The Naira appreciated against the US Dollar in the Nigerian Autonomous Foreign Exchange Market (NAFEX) on Friday, July 17, by N1.35 or 0.07 per cent to N1,380.18/$1 from N1,381.53/$1.

It also improved its value against the Pound Sterling in the same market segment during the session by N11.75 to trade at N1,854.42/£1 compared with the previous day’s N1,866.17/£1, and gained N5.69 against the Euro to sell at N1,576.99/€1 versus Thursday’s closing price of N1,582.68/€1.

In the same vein, the Naira chalked up N1 against the United States currency yesterday at the GTBank forex desk to quote at N1,388/$1, in contrast to the preceding day’s N1,389/$1, but closed flat at the black market at N1,405/$1.

The appreciation of the Nigerian currency on Friday came amid fresh signals that Nigeria is building its external reserves for protection against shocks and excessive currency volatility.

The Governor of the Central Bank of Nigeria (CBN), Mr Yemi Cardoso, said the country’s gross reserves had risen above approximately $52 billion by 15 July, while net reserves had increased from about $3 billion when the current CBN leadership took office to more than $40 billion.
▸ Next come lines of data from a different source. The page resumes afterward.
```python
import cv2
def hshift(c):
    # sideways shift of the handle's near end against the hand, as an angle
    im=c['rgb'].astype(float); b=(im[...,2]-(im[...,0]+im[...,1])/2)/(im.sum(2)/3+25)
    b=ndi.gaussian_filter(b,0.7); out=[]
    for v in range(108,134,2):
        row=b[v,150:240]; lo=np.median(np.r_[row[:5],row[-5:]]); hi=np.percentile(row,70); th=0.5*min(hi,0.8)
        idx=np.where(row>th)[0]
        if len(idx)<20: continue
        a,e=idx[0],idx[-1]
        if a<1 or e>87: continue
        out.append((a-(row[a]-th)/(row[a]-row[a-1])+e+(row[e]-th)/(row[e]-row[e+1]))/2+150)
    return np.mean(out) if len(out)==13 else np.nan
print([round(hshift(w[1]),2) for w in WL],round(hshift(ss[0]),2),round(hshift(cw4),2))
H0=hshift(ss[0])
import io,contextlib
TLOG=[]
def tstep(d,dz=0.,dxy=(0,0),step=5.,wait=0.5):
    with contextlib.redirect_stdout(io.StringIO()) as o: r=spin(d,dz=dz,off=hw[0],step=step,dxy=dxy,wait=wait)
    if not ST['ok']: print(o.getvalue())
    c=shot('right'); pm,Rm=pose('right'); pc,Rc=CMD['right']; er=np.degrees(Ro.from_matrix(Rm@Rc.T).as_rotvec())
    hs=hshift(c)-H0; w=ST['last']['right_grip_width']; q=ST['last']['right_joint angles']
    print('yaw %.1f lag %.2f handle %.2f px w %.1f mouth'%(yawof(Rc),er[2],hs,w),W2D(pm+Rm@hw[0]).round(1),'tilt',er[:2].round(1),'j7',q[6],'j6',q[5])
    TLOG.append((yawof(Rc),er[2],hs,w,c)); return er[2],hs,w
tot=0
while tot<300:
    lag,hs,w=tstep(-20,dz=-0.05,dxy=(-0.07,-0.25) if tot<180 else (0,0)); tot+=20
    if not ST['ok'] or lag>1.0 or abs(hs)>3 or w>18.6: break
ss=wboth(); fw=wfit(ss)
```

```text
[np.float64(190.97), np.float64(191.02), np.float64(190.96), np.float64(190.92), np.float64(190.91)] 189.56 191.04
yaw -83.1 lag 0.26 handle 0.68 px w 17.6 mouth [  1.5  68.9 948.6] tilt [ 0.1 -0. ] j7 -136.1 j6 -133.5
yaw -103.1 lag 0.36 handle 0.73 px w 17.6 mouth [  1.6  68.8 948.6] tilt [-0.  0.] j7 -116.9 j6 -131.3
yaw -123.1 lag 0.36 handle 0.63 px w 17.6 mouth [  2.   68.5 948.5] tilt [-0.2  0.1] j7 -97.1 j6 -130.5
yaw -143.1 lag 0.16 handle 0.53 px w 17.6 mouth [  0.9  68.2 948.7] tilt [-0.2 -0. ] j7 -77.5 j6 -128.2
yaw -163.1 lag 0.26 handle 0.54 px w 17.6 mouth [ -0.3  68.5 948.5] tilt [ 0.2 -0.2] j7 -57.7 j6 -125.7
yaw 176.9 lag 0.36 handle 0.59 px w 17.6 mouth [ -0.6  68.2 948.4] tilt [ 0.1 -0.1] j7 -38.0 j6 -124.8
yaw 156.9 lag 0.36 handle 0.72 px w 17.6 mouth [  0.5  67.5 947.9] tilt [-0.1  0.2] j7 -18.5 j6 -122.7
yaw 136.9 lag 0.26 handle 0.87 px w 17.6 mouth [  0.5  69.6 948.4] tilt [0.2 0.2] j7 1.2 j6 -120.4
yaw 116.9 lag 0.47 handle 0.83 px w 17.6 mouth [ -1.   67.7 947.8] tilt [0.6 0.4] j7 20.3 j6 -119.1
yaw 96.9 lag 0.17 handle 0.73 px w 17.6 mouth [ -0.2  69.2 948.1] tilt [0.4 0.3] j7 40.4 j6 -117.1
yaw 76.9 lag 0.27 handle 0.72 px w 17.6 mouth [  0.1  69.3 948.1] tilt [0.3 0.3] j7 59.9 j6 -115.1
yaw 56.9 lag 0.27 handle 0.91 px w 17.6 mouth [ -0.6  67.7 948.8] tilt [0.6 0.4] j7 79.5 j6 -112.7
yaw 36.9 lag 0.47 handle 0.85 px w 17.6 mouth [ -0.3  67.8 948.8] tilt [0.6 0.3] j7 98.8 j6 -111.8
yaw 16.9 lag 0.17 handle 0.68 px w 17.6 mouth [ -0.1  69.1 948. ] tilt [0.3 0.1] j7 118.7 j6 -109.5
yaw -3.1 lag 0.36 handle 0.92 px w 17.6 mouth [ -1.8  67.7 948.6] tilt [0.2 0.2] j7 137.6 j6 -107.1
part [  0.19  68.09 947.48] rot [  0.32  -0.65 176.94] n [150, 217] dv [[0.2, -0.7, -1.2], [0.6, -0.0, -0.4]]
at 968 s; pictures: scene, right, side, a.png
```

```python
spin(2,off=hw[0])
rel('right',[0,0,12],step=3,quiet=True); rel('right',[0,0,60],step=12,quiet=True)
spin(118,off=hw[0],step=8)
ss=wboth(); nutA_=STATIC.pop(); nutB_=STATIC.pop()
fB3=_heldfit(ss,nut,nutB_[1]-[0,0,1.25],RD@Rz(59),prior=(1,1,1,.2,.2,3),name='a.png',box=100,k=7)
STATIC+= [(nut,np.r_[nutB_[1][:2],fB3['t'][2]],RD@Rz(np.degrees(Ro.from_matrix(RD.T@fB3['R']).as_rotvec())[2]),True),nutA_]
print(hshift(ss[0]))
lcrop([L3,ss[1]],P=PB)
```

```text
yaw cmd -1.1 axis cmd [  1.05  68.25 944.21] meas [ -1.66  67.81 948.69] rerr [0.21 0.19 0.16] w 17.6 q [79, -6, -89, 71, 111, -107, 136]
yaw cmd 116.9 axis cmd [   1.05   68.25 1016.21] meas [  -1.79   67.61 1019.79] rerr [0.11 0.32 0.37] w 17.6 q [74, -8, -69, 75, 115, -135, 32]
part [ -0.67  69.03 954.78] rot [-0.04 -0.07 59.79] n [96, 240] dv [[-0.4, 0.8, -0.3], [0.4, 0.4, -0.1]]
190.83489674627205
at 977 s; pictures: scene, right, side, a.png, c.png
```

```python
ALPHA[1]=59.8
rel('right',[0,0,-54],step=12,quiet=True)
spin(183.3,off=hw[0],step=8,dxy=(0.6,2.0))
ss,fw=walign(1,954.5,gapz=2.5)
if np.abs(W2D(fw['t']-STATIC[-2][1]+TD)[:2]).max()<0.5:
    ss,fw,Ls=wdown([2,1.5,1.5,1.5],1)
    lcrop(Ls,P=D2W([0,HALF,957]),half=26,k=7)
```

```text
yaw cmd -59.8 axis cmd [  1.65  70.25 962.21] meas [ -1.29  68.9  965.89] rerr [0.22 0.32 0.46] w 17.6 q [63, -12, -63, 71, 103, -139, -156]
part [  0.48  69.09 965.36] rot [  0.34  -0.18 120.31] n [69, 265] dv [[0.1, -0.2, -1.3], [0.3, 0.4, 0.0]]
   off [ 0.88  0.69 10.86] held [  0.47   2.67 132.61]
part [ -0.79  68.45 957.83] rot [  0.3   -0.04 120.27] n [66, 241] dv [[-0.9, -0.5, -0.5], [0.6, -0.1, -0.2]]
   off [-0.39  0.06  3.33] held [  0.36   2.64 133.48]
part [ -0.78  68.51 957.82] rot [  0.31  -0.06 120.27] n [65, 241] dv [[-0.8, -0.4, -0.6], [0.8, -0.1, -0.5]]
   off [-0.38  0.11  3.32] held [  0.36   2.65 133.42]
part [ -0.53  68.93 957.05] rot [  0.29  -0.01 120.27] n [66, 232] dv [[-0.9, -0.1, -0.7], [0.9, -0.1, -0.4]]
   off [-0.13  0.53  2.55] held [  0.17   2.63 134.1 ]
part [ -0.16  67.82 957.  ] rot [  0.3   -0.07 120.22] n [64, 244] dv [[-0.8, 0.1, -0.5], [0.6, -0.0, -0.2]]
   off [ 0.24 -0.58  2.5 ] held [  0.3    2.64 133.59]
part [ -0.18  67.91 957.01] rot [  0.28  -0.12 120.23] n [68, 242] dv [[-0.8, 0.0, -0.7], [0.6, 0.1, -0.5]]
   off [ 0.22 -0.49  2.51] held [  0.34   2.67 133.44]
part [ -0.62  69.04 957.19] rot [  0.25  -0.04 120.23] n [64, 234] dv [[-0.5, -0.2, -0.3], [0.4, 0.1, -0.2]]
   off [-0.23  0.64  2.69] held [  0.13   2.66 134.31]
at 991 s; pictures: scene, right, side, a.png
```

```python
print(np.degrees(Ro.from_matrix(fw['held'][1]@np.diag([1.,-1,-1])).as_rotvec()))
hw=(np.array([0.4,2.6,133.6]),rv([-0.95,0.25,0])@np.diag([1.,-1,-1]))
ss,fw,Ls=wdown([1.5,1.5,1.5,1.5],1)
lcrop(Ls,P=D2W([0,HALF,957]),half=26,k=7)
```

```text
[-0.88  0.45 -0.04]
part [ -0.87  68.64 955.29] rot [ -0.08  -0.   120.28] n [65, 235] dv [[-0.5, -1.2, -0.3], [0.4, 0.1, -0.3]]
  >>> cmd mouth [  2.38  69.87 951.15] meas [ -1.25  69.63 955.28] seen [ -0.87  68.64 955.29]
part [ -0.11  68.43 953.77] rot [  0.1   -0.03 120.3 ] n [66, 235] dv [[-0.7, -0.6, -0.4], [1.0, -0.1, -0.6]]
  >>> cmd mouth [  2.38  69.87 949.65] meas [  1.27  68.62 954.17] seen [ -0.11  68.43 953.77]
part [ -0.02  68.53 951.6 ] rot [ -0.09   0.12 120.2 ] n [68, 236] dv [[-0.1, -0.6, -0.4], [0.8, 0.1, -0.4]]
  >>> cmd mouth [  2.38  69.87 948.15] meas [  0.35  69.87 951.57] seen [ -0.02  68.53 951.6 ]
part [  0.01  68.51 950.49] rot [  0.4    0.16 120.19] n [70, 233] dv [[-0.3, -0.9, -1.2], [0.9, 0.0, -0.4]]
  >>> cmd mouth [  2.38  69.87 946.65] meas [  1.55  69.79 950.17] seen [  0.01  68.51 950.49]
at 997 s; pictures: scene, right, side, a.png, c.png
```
Mr Cardoso linked the increase in reserves to reforms that had restored greater confidence in the foreign exchange system. He also pointed to efforts to diversify foreign currency inflows, including policies designed to increase remittances through official channels.

He noted that monthly diaspora remittances had risen above $600 million and the CBN expected them to reach approximately $1 billion by the end of 2026. The target is part of a broader effort to grow reserves through recurring inflows rather than temporary measures.

The improvement, he argued, had strengthened Nigeria’s capacity to respond when unexpected events threatened market stability.

The apex bank has also launched a new digital platform that will track every foreign exchange transaction involving Bureau De Change (BDC) operators, marking a major step in its efforts to improve transparency and strengthen oversight of Nigeria’s retail forex market.

As for the crypto market, prices were up as markets overlooked geopolitical developments and macro forces weighing on the whole market ecosystem rather than anything crypto-specific, with Cardano (ADA) up by 4.6 per cent to $0.1661.

Bitcoin (BTC) jumped by 1.8 per cent to $63,968.32, Ethereum (ETH) improved by 0.9 per cent to $1,843.88, Dogecoin (DOGE) also rose by 0.9 per cent to $0.0723, Solana (SOL) soared by 0.6 per cent to $74.90, Ripple (XRP) also appreciated by 0.6 per cent to $1.08, and Binance Coin (BNB) advanced by 0.1 per cent to $567.32.

However, TRON (TRX) depreciated by 0.2 per cent to close at $0.3218, while the US Dollar Tether (USDT) and the US Dollar Coin (USDC) remained unchanged at $1.00 each.